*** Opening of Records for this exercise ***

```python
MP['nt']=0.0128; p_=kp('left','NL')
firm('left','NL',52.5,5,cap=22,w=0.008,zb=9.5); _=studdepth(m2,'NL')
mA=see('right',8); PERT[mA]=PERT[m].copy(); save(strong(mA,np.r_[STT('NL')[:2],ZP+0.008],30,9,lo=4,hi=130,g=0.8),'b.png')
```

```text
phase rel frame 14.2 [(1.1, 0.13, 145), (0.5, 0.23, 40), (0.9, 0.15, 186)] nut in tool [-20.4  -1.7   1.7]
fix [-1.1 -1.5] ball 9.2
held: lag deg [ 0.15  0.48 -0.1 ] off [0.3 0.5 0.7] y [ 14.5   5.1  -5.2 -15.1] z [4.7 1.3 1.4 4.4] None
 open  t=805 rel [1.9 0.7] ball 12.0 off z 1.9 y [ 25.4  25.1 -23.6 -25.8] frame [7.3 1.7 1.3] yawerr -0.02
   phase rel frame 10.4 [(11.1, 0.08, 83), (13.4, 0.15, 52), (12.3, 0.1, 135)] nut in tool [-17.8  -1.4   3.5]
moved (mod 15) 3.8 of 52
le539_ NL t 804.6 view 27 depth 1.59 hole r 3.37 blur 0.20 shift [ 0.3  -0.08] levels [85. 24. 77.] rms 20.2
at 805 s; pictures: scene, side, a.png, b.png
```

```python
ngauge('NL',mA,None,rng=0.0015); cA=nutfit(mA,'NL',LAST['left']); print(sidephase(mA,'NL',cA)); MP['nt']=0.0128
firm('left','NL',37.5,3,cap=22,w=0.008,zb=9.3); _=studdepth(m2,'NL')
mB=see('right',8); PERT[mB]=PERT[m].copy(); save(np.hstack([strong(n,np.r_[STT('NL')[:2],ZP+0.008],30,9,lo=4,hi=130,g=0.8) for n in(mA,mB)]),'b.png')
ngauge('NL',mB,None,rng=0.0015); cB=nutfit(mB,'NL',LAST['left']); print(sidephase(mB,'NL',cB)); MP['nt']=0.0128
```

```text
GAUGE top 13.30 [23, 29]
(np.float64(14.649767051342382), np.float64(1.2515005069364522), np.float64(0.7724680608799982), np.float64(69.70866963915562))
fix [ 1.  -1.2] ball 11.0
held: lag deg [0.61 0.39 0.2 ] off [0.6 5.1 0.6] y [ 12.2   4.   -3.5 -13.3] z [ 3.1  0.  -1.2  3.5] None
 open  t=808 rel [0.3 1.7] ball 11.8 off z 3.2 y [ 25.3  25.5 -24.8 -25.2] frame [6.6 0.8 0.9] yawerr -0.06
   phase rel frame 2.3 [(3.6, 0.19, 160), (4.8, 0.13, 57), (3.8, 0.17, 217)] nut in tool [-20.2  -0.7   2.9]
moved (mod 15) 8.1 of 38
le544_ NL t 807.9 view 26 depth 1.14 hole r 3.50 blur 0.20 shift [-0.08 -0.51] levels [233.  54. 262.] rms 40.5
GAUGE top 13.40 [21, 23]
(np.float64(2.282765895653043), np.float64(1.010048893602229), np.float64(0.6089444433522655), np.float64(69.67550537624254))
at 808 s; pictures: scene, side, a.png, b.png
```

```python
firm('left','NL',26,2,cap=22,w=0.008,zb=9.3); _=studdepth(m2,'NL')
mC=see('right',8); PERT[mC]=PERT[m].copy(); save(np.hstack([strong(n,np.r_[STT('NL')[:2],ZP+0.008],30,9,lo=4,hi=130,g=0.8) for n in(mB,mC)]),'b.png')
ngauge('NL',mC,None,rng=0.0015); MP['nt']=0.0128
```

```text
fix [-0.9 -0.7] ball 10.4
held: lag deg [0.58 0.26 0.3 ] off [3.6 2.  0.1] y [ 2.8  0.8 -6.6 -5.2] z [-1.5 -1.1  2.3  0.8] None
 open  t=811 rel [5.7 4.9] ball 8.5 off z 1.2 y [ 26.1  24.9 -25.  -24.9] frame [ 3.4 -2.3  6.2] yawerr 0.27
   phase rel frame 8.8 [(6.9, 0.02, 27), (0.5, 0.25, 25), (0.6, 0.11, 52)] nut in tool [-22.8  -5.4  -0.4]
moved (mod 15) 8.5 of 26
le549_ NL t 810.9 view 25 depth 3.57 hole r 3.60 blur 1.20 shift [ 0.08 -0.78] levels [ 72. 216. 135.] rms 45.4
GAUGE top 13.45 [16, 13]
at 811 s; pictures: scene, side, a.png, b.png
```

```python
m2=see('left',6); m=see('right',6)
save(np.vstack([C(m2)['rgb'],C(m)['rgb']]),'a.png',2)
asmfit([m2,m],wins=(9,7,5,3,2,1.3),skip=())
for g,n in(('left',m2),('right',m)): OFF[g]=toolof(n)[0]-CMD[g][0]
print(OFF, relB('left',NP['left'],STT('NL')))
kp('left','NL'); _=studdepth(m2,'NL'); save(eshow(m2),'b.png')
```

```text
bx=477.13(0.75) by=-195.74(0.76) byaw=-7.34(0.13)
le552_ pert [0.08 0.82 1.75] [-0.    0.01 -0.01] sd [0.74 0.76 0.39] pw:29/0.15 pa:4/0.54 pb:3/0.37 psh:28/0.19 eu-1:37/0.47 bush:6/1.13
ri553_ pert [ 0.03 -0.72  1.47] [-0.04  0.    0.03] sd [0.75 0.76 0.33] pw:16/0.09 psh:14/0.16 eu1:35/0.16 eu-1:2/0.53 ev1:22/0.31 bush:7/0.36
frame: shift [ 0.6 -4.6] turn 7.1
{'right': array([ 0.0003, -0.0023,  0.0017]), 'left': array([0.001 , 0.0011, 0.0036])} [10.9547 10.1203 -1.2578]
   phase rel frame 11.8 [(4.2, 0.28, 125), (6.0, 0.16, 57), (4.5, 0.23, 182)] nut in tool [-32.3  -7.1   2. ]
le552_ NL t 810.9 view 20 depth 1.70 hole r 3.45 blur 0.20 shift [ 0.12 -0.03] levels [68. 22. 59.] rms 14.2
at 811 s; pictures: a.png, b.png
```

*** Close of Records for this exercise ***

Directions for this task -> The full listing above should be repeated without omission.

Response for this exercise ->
```python
MP['nt']=0.0128; p_=kp('left','NL')
firm('left','NL',52.5,5,cap=22,w=0.008,zb=9.5); _=studdepth(m2,'NL')
mA=see('right',8); PERT[mA]=PERT[m].copy(); save(strong(mA,np.r_[STT('NL')[:2],ZP+0.008],30,9,lo=4,hi=130,g=0.8),'b.png')
```

```text
phase rel frame 14.2 [(1.1, 0.13, 145), (0.5, 0.23, 40), (0.9, 0.15, 186)] nut in tool [-20.4  -1.7   1.7]
fix [-1.1 -1.5] ball 9.2
held: lag deg [ 0.15  0.48 -0.1 ] off [0.3 0.5 0.7] y [ 14.5   5.1  -5.2 -15.1] z [4.7 1.3 1.4 4.4] None
 open  t=805 rel [1.9 0.7] ball 12.0 off z 1.9 y [ 25.4  25.1 -23.6 -25.8] frame [7.3 1.7 1.3] yawerr -0.02
   phase rel frame 10.4 [(11.1, 0.08, 83), (13.4, 0.15, 52), (12.3, 0.1, 135)] nut in tool [-17.8  -1.4   3.5]
moved (mod 15) 3.8 of 52
le539_ NL t 804.6 view 27 depth 1.59 hole r 3.37 blur 0.20 shift [ 0.3  -0.08] levels [85. 24. 77.] rms 20.2
at 805 s; pictures: scene, side, a.png, b.png
```

```python
ngauge('NL',mA,None,rng=0.0015); cA=nutfit(mA,'NL',LAST['left']); print(sidephase(mA,'NL',cA)); MP['nt']=0.0128
firm('left','NL',37.5,3,cap=22,w=0.008,zb=9.3); _=studdepth(m2,'NL')
mB=see('right',8); PERT[mB]=PERT[m].copy(); save(np.hstack([strong(n,np.r_[STT('NL')[:2],ZP+0.008],30,9,lo=4,hi=130,g=0.8) for n in(mA,mB)]),'b.png')
ngauge('NL',mB,None,rng=0.0015); cB=nutfit(mB,'NL',LAST['left']); print(sidephase(mB,'NL',cB)); MP['nt']=0.0128
```

```text
GAUGE top 13.30 [23, 29]
(np.float64(14.649767051342382), np.float64(1.2515005069364522), np.float64(0.7724680608799982), np.float64(69.70866963915562))
fix [ 1.  -1.2] ball 11.0
held: lag deg [0.61 0.39 0.2 ] off [0.6 5.1 0.6] y [ 12.2   4.   -3.5 -13.3] z [ 3.1  0.  -1.2  3.5] None
 open  t=808 rel [0.3 1.7] ball 11.8 off z 3.2 y [ 25.3  25.5 -24.8 -25.2] frame [6.6 0.8 0.9] yawerr -0.06
   phase rel frame 2.3 [(3.6, 0.19, 160), (4.8, 0.13, 57), (3.8, 0.17, 217)] nut in tool [-20.2  -0.7   2.9]
moved (mod 15) 8.1 of 38
le544_ NL t 807.9 view 26 depth 1.14 hole r 3.50 blur 0.20 shift [-0.08 -0.51] levels [233.  54. 262.] rms 40.5
GAUGE top 13.40 [21, 23]
(np.float64(2.282765895653043), np.float64(1.010048893602229), np.float64(0.6089444433522655), np.float64(69.67550537624254))
at 808 s; pictures: scene, side, a.png, b.png
```

```python
firm('left','NL',26,2,cap=22,w=0.008,zb=9.3); _=studdepth(m2,'NL')
mC=see('right',8); PERT[mC]=PERT[m].copy(); save(np.hstack([strong(n,np.r_[STT('NL')[:2],ZP+0.008],30,9,lo=4,hi=130,g=0.8) for n in(mB,mC)]),'b.png')
ngauge('NL',mC,None,rng=0.0015); MP['nt']=0.0128
```

```text
fix [-0.9 -0.7] ball 10.4
held: lag deg [0.58 0.26 0.3 ] off [3.6 2.  0.1] y [ 2.8  0.8 -6.6 -5.2] z [-1.5 -1.1  2.3  0.8] None
 open  t=811 rel [5.7 4.9] ball 8.5 off z 1.2 y [ 26.1  24.9 -25.  -24.9] frame [ 3.4 -2.3  6.2] yawerr 0.27
   phase rel frame 8.8 [(6.9, 0.02, 27), (0.5, 0.25, 25), (0.6, 0.11, 52)] nut in tool [-22.8  -5.4  -0.4]
moved (mod 15) 8.5 of 26
le549_ NL t 810.9 view 25 depth 3.57 hole r 3.60 blur 1.20 shift [ 0.08 -0.78] levels [ 72. 216. 135.] rms 45.4
GAUGE top 13.45 [16, 13]
at 811 s; pictures: scene, side, a.png, b.png
```

```python
m2=see('left',6); m=see('right',6)
save(np.vstack([C(m2)['rgb'],C(m)['rgb']]),'a.png',2)
asmfit([m2,m],wins=(9,7,5,3,2,1.3),skip=())
for g,n in(('left',m2),('right',m)): OFF[g]=toolof(n)[0]-CMD[g][0]
print(OFF, relB('left',NP['left'],STT('NL')))
kp('left','NL'); _=studdepth(m2,'NL'); save(eshow(m2),'b.png')
```

```text
bx=477.13(0.75) by=-195.74(0.76) byaw=-7.34(0.13)
le552_ pert [0.08 0.82 1.75] [-0.    0.01 -0.01] sd [0.74 0.76 0.39] pw:29/0.15 pa:4/0.54 pb:3/0.37 psh:28/0.19 eu-1:37/0.47 bush:6/1.13
ri553_ pert [ 0.03 -0.72  1.47] [-0.04  0.    0.03] sd [0.75 0.76 0.33] pw:16/0.09 psh:14/0.16 eu1:35/0.16 eu-1:2/0.53 ev1:22/0.31 bush:7/0.36
frame: shift [ 0.6 -4.6] turn 7.1
{'right': array([ 0.0003, -0.0023,  0.0017]), 'left': array([0.001 , 0.0011, 0.0036])} [10.9547 10.1203 -1.2578]
   phase rel frame 11.8 [(4.2, 0.28, 125), (6.0, 0.16, 57), (4.5, 0.23, 182)] nut in tool [-32.3  -7.1   2. ]
le552_ NL t 810.9 view 20 depth 1.70 hole r 3.45 blur 0.20 shift [ 0.12 -0.03] levels [68. 22. 59.] rms 14.2
at 811 s; pictures: a.png, b.png
```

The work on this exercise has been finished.